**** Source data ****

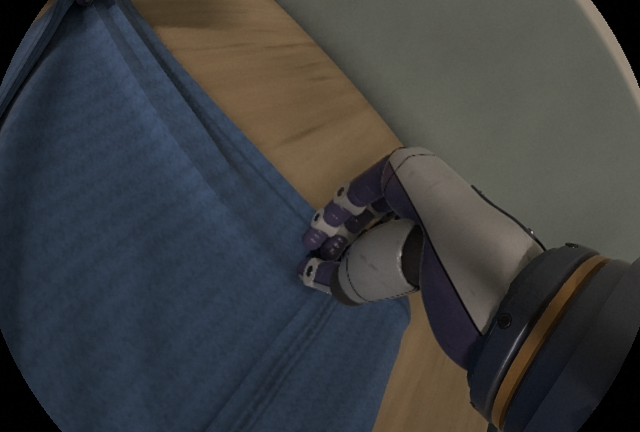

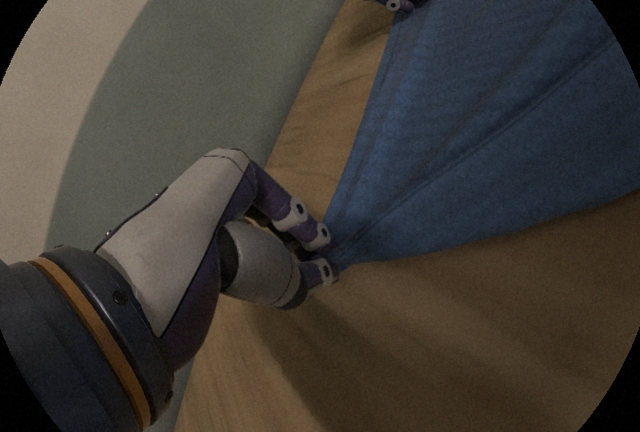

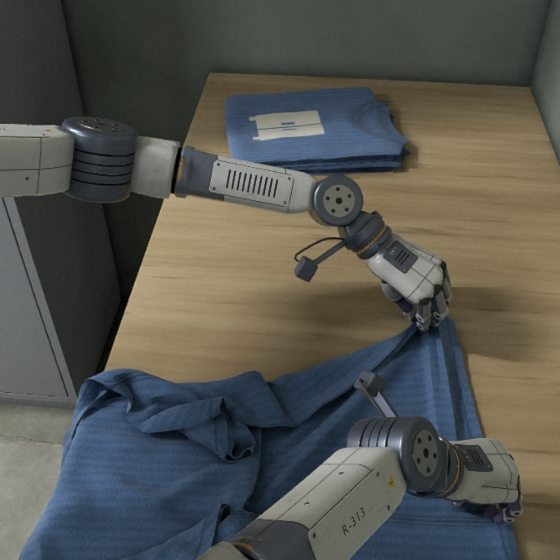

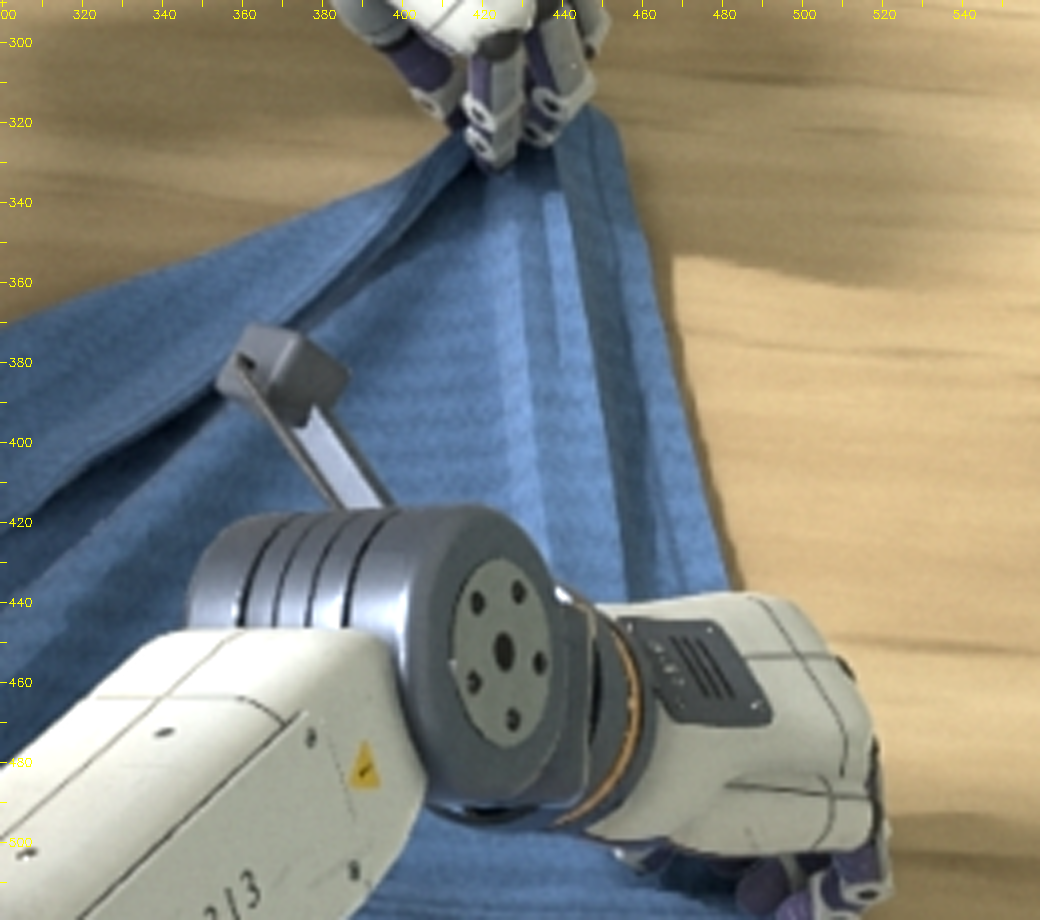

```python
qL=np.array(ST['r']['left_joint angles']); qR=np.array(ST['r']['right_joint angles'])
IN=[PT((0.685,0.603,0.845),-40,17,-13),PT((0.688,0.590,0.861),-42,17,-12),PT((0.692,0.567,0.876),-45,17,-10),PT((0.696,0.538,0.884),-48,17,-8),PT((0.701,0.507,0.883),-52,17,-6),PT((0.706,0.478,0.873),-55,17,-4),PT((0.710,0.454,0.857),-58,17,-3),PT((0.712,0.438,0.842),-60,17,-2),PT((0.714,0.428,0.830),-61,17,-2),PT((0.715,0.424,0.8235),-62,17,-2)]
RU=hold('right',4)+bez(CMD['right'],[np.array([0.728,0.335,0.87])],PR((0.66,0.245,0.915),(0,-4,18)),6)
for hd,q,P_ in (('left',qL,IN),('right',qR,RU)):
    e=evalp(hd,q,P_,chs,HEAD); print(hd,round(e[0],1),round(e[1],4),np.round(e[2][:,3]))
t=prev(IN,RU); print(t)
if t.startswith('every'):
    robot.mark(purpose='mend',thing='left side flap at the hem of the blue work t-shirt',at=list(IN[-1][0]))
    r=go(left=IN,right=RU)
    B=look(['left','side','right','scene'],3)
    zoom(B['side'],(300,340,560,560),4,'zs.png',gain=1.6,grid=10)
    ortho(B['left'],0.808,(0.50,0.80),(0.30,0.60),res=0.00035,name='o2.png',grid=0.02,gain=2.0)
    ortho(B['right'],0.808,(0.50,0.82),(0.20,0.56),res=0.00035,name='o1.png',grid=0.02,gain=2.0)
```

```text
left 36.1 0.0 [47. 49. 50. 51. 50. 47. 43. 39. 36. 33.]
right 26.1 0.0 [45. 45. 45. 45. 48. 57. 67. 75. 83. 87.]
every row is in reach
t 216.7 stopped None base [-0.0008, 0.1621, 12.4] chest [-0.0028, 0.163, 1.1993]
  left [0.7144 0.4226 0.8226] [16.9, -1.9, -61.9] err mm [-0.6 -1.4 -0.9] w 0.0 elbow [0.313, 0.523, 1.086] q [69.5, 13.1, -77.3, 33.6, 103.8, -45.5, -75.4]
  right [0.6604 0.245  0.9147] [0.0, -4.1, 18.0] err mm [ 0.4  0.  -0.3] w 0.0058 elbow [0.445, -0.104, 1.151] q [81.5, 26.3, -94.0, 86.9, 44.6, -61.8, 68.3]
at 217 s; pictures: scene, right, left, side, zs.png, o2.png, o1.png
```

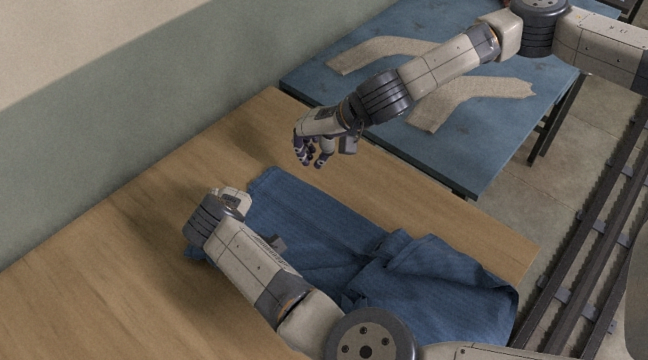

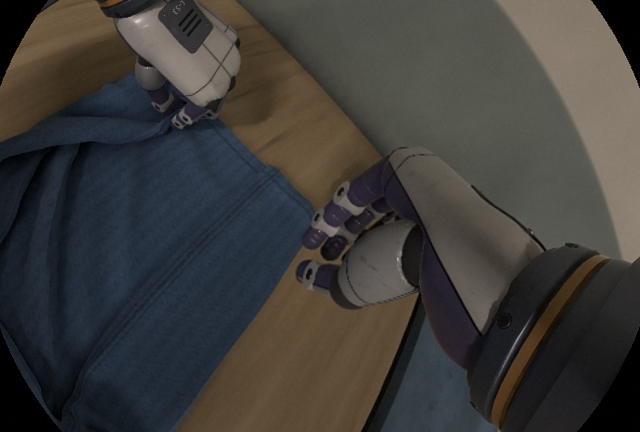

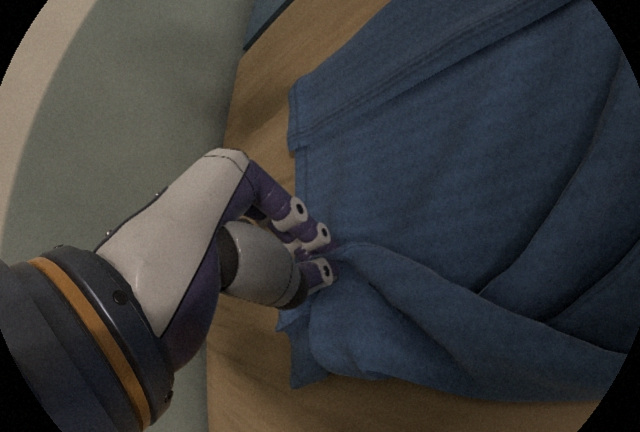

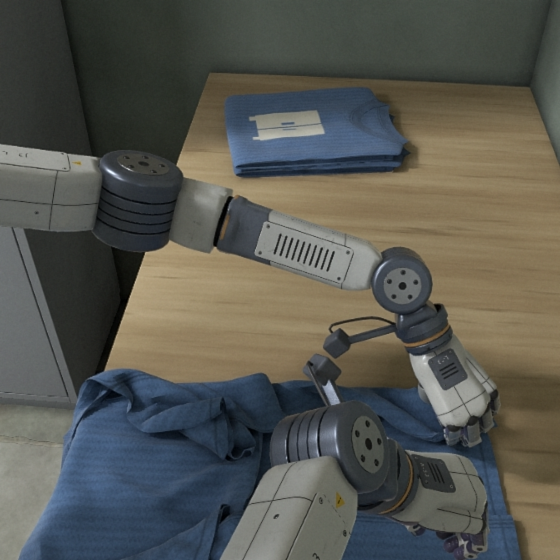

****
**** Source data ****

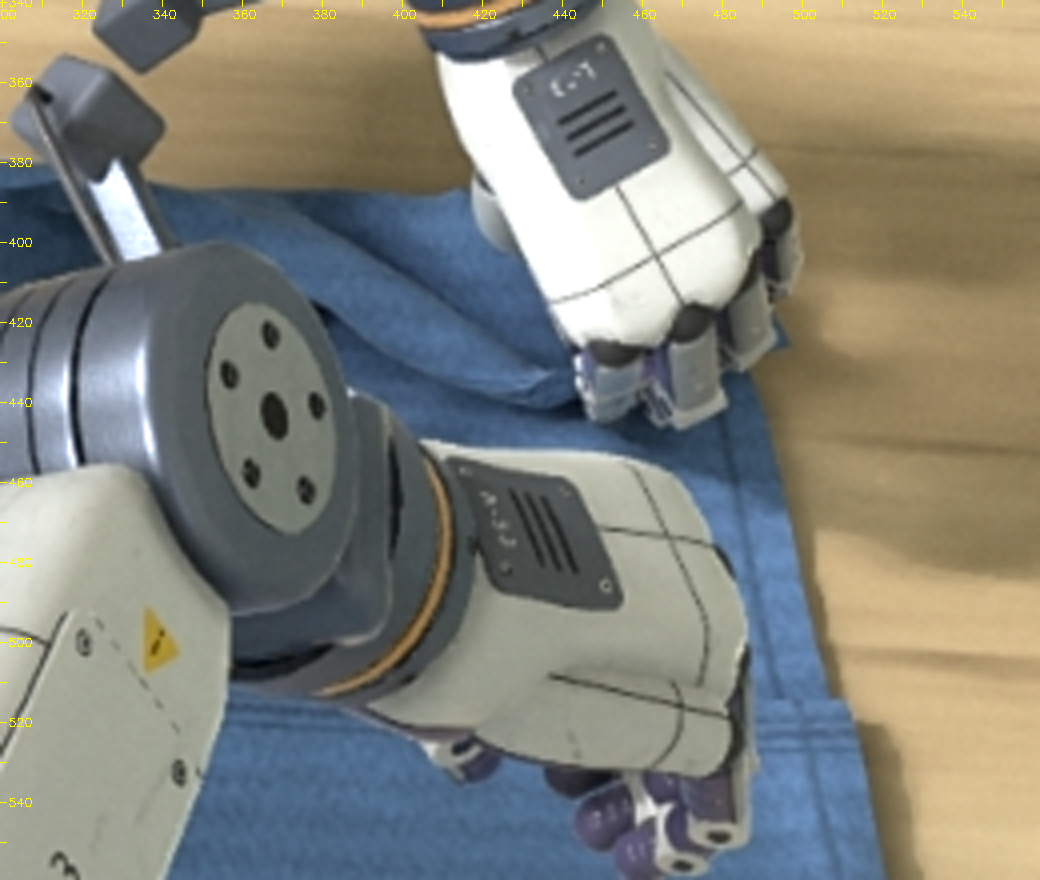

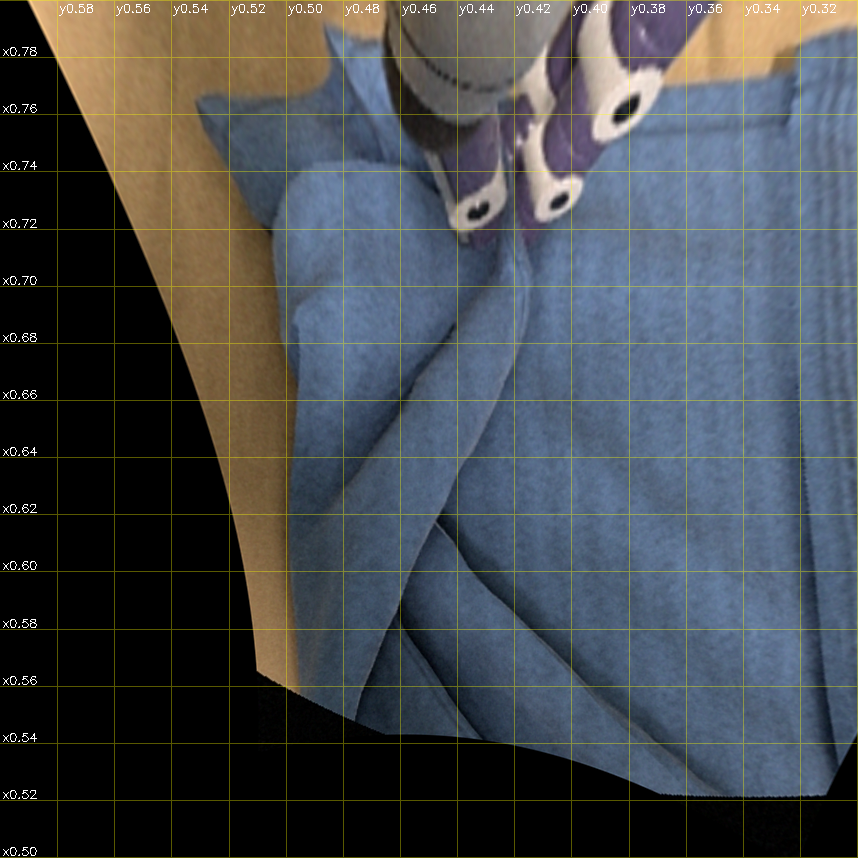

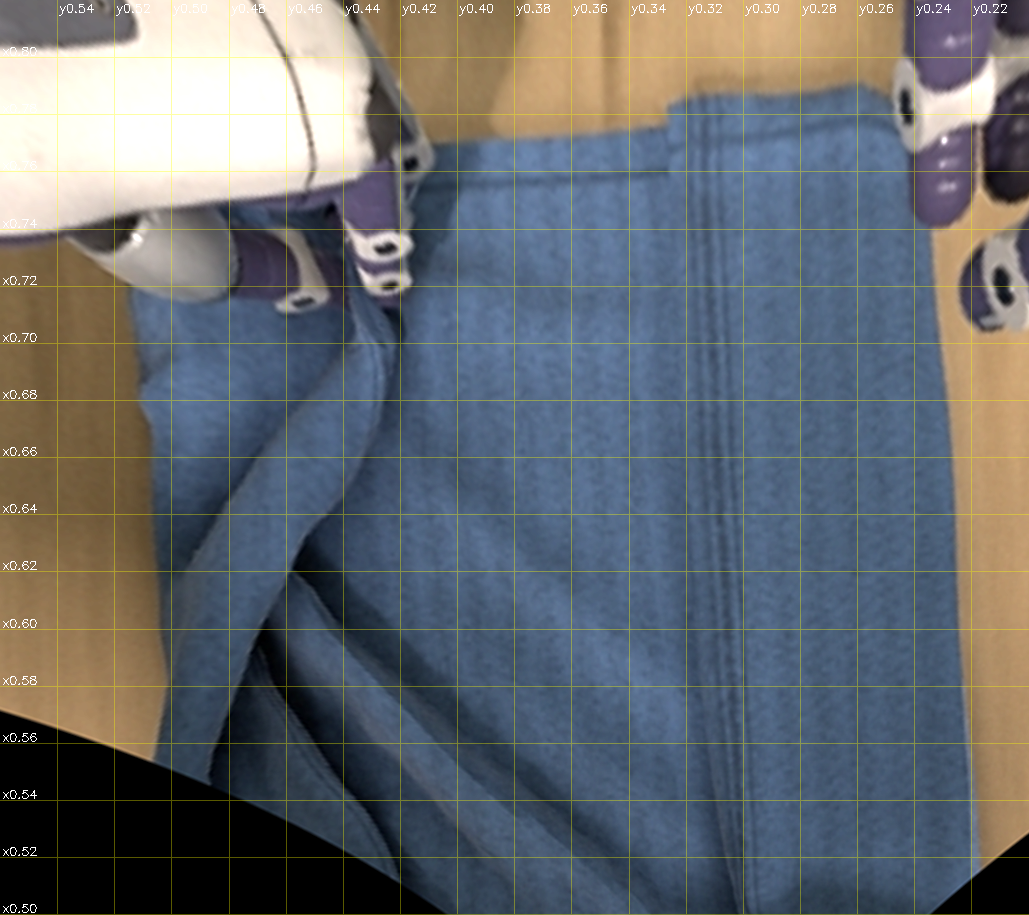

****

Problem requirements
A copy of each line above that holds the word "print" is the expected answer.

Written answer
    e=evalp(hd,q,P_,chs,HEAD); print(hd,round(e[0],1),round(e[1],4),np.round(e[2][:,3]))
t=prev(IN,RU); print(t)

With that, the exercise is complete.